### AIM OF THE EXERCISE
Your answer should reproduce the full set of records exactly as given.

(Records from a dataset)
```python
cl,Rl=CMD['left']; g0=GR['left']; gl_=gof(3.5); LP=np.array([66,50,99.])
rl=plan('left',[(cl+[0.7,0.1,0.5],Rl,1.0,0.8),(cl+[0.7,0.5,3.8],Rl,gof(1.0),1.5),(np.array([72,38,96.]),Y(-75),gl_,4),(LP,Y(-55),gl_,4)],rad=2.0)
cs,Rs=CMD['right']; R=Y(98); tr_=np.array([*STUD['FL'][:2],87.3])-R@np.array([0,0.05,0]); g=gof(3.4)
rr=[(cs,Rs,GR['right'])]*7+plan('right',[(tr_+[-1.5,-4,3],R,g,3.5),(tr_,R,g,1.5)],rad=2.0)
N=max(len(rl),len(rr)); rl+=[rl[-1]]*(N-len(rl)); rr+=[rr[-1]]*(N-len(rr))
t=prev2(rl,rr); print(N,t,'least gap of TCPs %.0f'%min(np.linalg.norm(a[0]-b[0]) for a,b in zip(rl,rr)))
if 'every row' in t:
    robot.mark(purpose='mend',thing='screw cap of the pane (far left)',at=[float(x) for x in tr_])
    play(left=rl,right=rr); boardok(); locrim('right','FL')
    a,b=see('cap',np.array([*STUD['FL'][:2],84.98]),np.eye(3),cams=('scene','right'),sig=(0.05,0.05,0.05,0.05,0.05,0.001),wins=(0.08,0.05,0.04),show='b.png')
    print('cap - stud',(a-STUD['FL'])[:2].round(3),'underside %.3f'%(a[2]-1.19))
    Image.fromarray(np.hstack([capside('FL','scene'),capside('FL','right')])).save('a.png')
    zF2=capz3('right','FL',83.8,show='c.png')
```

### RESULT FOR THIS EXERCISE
```python
cl,Rl=CMD['left']; g0=GR['left']; gl_=gof(3.5); LP=np.array([66,50,99.])
rl=plan('left',[(cl+[0.7,0.1,0.5],Rl,1.0,0.8),(cl+[0.7,0.5,3.8],Rl,gof(1.0),1.5),(np.array([72,38,96.]),Y(-75),gl_,4),(LP,Y(-55),gl_,4)],rad=2.0)
cs,Rs=CMD['right']; R=Y(98); tr_=np.array([*STUD['FL'][:2],87.3])-R@np.array([0,0.05,0]); g=gof(3.4)
rr=[(cs,Rs,GR['right'])]*7+plan('right',[(tr_+[-1.5,-4,3],R,g,3.5),(tr_,R,g,1.5)],rad=2.0)
N=max(len(rl),len(rr)); rl+=[rl[-1]]*(N-len(rl)); rr+=[rr[-1]]*(N-len(rr))
t=prev2(rl,rr); print(N,t,'least gap of TCPs %.0f'%min(np.linalg.norm(a[0]-b[0]) for a,b in zip(rl,rr)))
if 'every row' in t:
    robot.mark(purpose='mend',thing='screw cap of the pane (far left)',at=[float(x) for x in tr_])
    play(left=rl,right=rr); boardok(); locrim('right','FL')
    a,b=see('cap',np.array([*STUD['FL'][:2],84.98]),np.eye(3),cams=('scene','right'),sig=(0.05,0.05,0.05,0.05,0.05,0.001),wins=(0.08,0.05,0.04),show='b.png')
    print('cap - stud',(a-STUD['FL'])[:2].round(3),'underside %.3f'%(a[2]-1.19))
    Image.fromarray(np.hstack([capside('FL','scene'),capside('FL','right')])).save('a.png')
    zF2=capz3('right','FL',83.8,show='c.png')
```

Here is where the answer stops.